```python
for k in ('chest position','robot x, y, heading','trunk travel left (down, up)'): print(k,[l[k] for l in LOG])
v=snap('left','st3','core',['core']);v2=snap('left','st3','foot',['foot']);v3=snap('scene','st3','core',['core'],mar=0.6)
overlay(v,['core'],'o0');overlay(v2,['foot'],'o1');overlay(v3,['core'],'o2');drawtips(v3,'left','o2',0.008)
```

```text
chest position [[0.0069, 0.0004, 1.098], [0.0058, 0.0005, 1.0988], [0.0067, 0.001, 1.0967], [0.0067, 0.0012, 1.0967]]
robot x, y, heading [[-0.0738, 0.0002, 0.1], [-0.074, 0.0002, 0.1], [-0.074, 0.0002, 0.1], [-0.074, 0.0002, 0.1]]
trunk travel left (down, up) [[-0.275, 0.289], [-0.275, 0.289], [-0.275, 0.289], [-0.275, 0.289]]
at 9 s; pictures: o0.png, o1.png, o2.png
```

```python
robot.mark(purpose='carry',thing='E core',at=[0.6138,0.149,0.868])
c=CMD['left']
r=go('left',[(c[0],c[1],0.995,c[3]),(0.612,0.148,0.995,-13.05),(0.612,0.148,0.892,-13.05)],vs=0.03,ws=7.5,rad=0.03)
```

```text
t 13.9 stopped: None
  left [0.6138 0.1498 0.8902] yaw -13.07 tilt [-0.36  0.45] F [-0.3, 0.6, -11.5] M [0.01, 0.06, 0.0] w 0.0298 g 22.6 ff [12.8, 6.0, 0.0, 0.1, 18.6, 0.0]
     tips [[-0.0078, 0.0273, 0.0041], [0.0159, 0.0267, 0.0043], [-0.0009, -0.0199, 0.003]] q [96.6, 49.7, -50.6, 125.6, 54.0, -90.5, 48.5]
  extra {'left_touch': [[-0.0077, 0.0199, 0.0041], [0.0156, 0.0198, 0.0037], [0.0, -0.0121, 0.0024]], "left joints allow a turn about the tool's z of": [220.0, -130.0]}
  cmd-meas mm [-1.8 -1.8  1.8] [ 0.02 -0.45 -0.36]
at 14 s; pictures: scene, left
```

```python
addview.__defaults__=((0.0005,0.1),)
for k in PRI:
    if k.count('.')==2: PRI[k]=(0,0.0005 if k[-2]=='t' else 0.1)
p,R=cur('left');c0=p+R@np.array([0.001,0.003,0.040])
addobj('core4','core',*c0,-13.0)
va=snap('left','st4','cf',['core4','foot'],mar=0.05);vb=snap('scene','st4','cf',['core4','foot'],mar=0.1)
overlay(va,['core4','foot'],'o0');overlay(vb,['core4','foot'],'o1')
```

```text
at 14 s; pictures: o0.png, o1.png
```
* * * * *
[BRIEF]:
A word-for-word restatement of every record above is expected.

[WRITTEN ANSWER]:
```python
for k in ('chest position','robot x, y, heading','trunk travel left (down, up)'): print(k,[l[k] for l in LOG])
v=snap('left','st3','core',['core']);v2=snap('left','st3','foot',['foot']);v3=snap('scene','st3','core',['core'],mar=0.6)
overlay(v,['core'],'o0');overlay(v2,['foot'],'o1');overlay(v3,['core'],'o2');drawtips(v3,'left','o2',0.008)
```

```text
chest position [[0.0069, 0.0004, 1.098], [0.0058, 0.0005, 1.0988], [0.0067, 0.001, 1.0967], [0.0067, 0.0012, 1.0967]]
robot x, y, heading [[-0.0738, 0.0002, 0.1], [-0.074, 0.0002, 0.1], [-0.074, 0.0002, 0.1], [-0.074, 0.0002, 0.1]]
trunk travel left (down, up) [[-0.275, 0.289], [-0.275, 0.289], [-0.275, 0.289], [-0.275, 0.289]]
at 9 s; pictures: o0.png, o1.png, o2.png
```

```python
robot.mark(purpose='carry',thing='E core',at=[0.6138,0.149,0.868])
c=CMD['left']
r=go('left',[(c[0],c[1],0.995,c[3]),(0.612,0.148,0.995,-13.05),(0.612,0.148,0.892,-13.05)],vs=0.03,ws=7.5,rad=0.03)
```

```text
t 13.9 stopped: None
  left [0.6138 0.1498 0.8902] yaw -13.07 tilt [-0.36  0.45] F [-0.3, 0.6, -11.5] M [0.01, 0.06, 0.0] w 0.0298 g 22.6 ff [12.8, 6.0, 0.0, 0.1, 18.6, 0.0]
     tips [[-0.0078, 0.0273, 0.0041], [0.0159, 0.0267, 0.0043], [-0.0009, -0.0199, 0.003]] q [96.6, 49.7, -50.6, 125.6, 54.0, -90.5, 48.5]
  extra {'left_touch': [[-0.0077, 0.0199, 0.0041], [0.0156, 0.0198, 0.0037], [0.0, -0.0121, 0.0024]], "left joints allow a turn about the tool's z of": [220.0, -130.0]}
  cmd-meas mm [-1.8 -1.8  1.8] [ 0.02 -0.45 -0.36]
at 14 s; pictures: scene, left
```

```python
addview.__defaults__=((0.0005,0.1),)
for k in PRI:
    if k.count('.')==2: PRI[k]=(0,0.0005 if k[-2]=='t' else 0.1)
p,R=cur('left');c0=p+R@np.array([0.001,0.003,0.040])
addobj('core4','core',*c0,-13.0)
va=snap('left','st4','cf',['core4','foot'],mar=0.05);vb=snap('scene','st4','cf',['core4','foot'],mar=0.1)
overlay(va,['core4','foot'],'o0');overlay(vb,['core4','foot'],'o1')
```

```text
at 14 s; pictures: o0.png, o1.png
```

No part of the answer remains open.